Ocean data upgrade confirms pace of recent warming
Robert McSweeney
01.04.17Robert McSweeney
04.01.2017 | 7:00pmEvery day, thousands of measurements of the Earth’s temperature are taken across the world by weather stations, ships, satellites, floating buoys and weather balloons.
Scientists combine these different data sources to provide a complete picture of global surface temperature. This is no mean feat. There are four main global datasets and they each go about it in slightly different ways.
A new study, published in Science Advances, uses the latest sea surface temperature (SST) data to see which global dataset best captures the warming in recent decades. The closest match, the authors find, is the one that shows the fastest temperature rise.
Technological advances
Since the instrumental temperature record began in the mid-19th century, technological advances have gradually made collecting global temperature data more sophisticated.

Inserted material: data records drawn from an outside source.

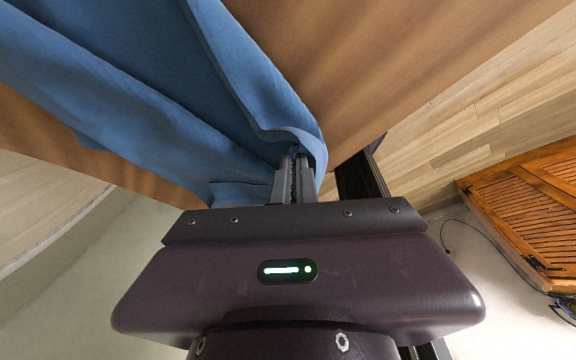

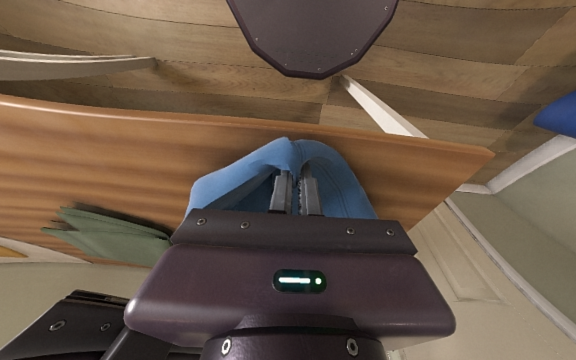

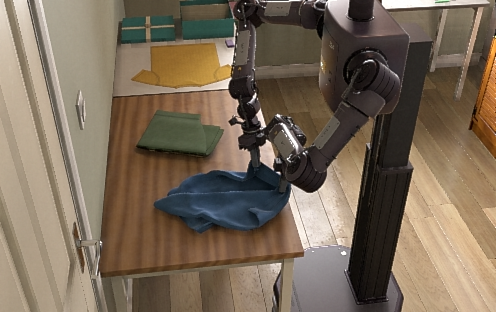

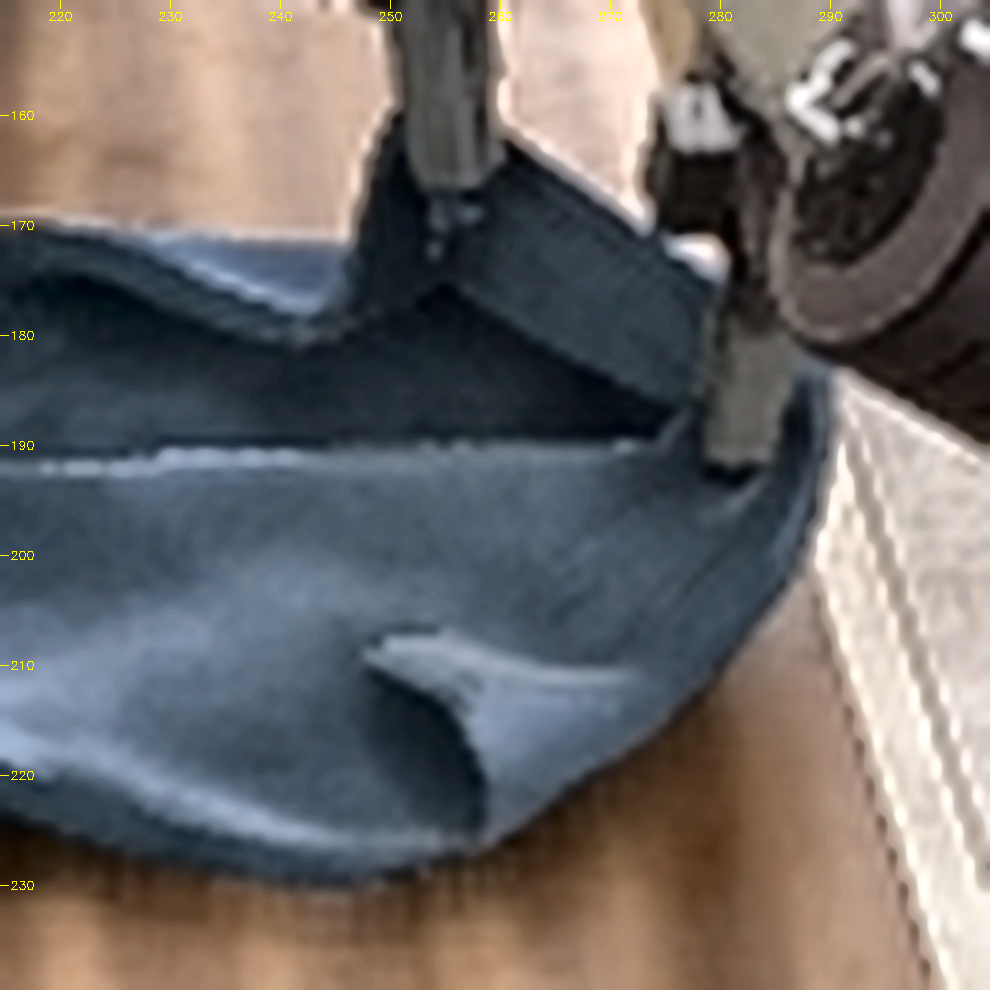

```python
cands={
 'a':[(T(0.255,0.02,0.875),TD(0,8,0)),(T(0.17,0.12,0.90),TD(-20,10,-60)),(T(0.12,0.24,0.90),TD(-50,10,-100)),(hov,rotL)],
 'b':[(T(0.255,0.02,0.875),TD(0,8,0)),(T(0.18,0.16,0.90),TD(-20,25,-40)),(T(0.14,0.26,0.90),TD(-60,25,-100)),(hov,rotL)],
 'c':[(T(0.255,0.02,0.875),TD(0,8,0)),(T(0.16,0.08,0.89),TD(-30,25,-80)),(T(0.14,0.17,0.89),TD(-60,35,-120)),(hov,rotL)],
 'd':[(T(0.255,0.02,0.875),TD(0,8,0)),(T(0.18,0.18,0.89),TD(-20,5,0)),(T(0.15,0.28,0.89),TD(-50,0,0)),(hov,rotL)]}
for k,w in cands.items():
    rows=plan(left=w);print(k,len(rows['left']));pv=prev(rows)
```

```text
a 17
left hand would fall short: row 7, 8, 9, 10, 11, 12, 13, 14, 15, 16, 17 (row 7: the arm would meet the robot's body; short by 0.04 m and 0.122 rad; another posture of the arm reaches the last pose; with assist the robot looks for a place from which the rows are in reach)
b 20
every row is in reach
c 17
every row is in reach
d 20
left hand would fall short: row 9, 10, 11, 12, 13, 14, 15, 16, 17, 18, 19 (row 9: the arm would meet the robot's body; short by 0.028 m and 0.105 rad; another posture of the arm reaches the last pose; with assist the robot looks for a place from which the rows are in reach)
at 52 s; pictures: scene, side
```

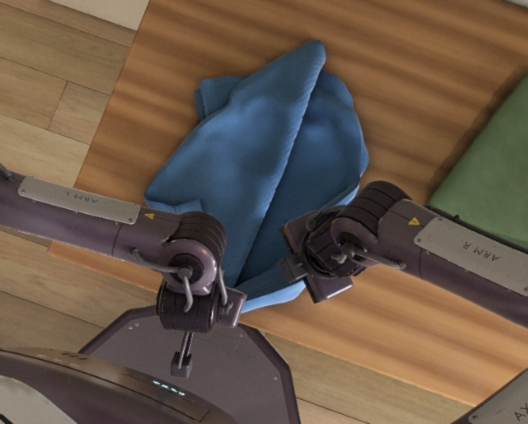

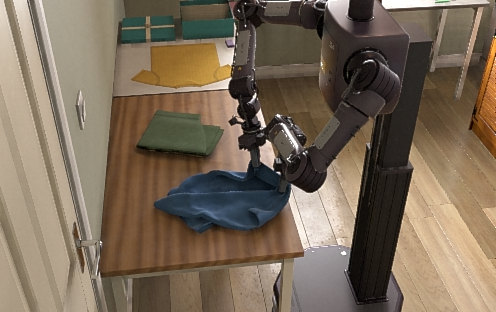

Stitching together data from different instruments adds a complicating factor for scientists attempting to construct long-term global temperature records, says the new study’s lead author Zeke Hausfather, a climate scientist and energy systems analyst at Berkeley Earth. He tells Carbon Brief:
“The challenge with this is that it creates uncertainties and judgement calls about how best to account for – and correct – changes in instruments.”
For example, when ships first started recording SSTs, crews would lower a bucket over the side and measure the temperature of the water they pulled up. But since the 1940s, most ships automate collecting temperature data from the water they take in to cool their engines – known as “engine room intakes (ERI)”
As the engine rooms of ships tend to be rather warm, ERI measurements of SST are often slightly higher than the actual temperature of the water. This is well understood, and scientists take it into account when they are construct the global records.
In recent decades, technology has moved on again. As you can see in the chart below, the number of measurements taken by ships (dark blue shading) has declined while those from buoys floating on the ocean surface (yellow and blue) have increased dramatically.
Comparison
The new study compares how well the world’s major global datasets are keeping up with these changes to SST measurements and the impact it has on how much warming they show over recent decades.
The study considers three of the four principal global datasets for SSTs – from the National Oceanic and Atmospheric Administration’s (NOAA) in the US, the Met Office Hadley Centre in the UK and the Japan Meteorological Agency (JMA). These agencies combine all available types of data to create their records – but using slightly different approaches.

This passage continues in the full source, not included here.